The simulated plots were composed of 110 plants sown at a density of 200 plants/m². An intermediate sowing density was chosen to allow for competition between plants while allowing plants to potentially emit and maintain several tillers. The number of plants to simulate was the object of preliminary work taking into account the impact of the stochasticity of WALTer on the model outputs (data not shown). The plants were arranged in a grid pattern with plants equidistant from each other and the different cultivars were distributed randomly in the plot (Figure 1).
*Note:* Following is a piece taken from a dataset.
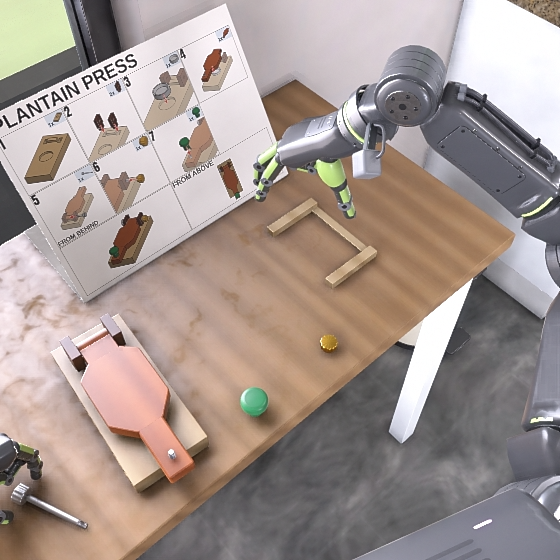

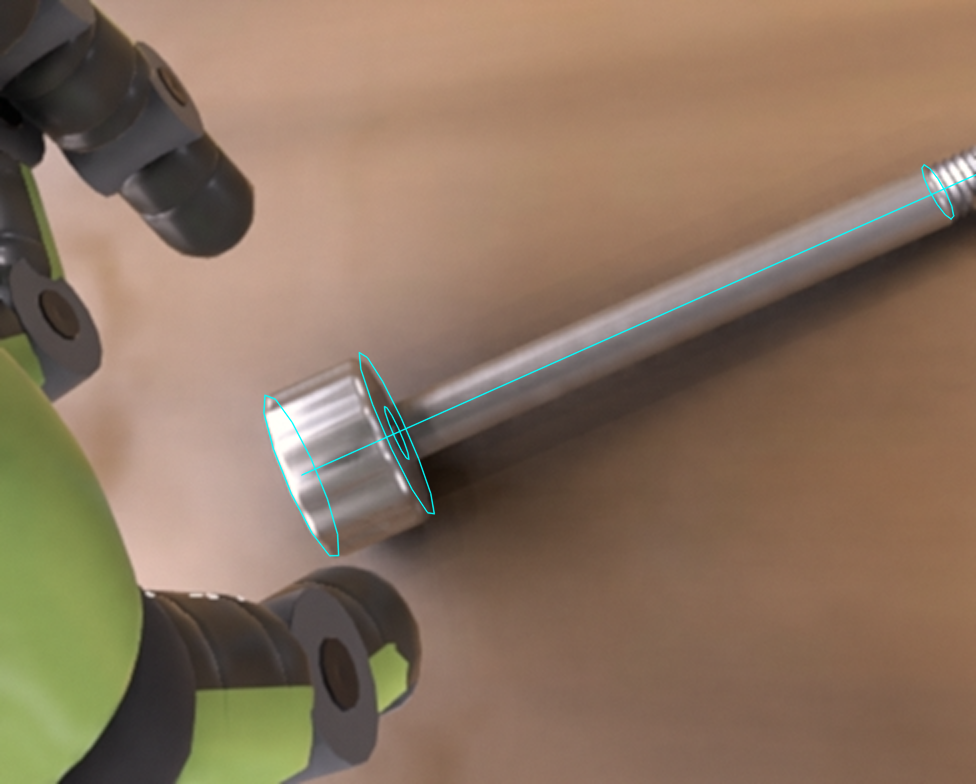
Apart from the input factors of the sensitivity analysis described above and in Table 1, all genotypic parameters were identical for both varieties in the mixture and had values given in Lecarpentier et al. (2019) for the cultivar Maxwell. The climatic sequence used for the simulations was obtained by averaging the climatic sequences of five French locations over 10 years (from 2007 to 2017). The five locations, listed in Supplementary Material, were selected to represent contrasted climatic conditions. For the computation of light interception, only diffuse radiations were considered, according to the standard overcast sky (Moon and Spencer, 1942). Diffuse radiation was approximated using a set of 16 light sources according to a TURTLE sky (den Dulk, 1989).

FIGURE 1

Figure 1. 3D representation of a plot simulated with WALTer, at three different stages of development (from left to right: 100, 200 and 300 days after sowing). The simulated plot is a binary mixture composed of 110 plants sown at a density of 200 plants/m². The simulation considers the plot as the pattern of an infinite periodic canopy, removing border effects. Non-senescent organs are represented in green, except for ears that are represented in brown. Regressing tillers are represented in blue and dead organs are represented in yellow.

Optimization

From the Kriging metamodels, it is possible to seek for combinations of architectural traits maximizing the performance of the stand. However, the uncertainty of the metamodels can affect the results. Therefore, we decided to enrich the initial LHS design with new runs of WALTer, based on an Efficient Global Optimization (EGO) algorithm (Jones et al., 1998). We decided to focus on the maximization of F_tot, as this output encompasses information about both N_ears and L_perc. The initial LHS design of 5,000 simulations was iteratively enriched with a new run of WALTer until 50 new runs were added. At each iteration, the parameters' values for the new run were selected based on the Expected Improvement (EI) criterion among a set of 10,000 parameter combinations sampled from a 10 dimensions latin hypercube. The EI criterion was computed with the DiceOptim R package (Roustant et al., 2012). The EI criterion is balancing the need to maximize F_tot with the need to reduce the uncertainty of the Kriging metamodel.

Results

Outputs from the 5,000 initial simulations are highly variable (Supplementary Material), which indicates that at least some of the parameters varying in the LHS design have a strong impact on the performance of the simulated stands. However, some outputs are much more variable than others. Thus N_ears is the most variable output with values ranging from 1.0 to 4.3 ears per plant, even though 98% of the simulations resulted in N_ears values below 3.2 ears per plant. On the other hand, L_perc is much less variable, with values ranging from 0.76 to 0.96. As for F_tot, the initial simulations gave results ranging from 0.73 to 1.5 mol·°Cd⁻¹. For the OY indicators, simulations gave values between 0.40 and 1.6 for N_ears, and values between 0.67 and 1.9 for F_tot. Finally, the OY for L_perc was less variable, with values ranging from 0.97 to 1.4.

Sensitivity Analysis

The first-order sensitivity indices (MSI) provide information on the mean influence of the different inputs on each output and the total-order indices (TSI) aggregate mean influence and influence through interactions. The most important architectural traits regarding the performance of the stands are dependent on the considered output (Figure 2).

FIGURE 2

Figure 2. Mean estimates for the total-order (blue triangles) and first-order (red circles) Sobol indices computed for N_ears, L_perc, F_tot and the OY of these three outputs, for the 10 input factors (x-axis). The standard-deviation of each index is represented with a vertical line.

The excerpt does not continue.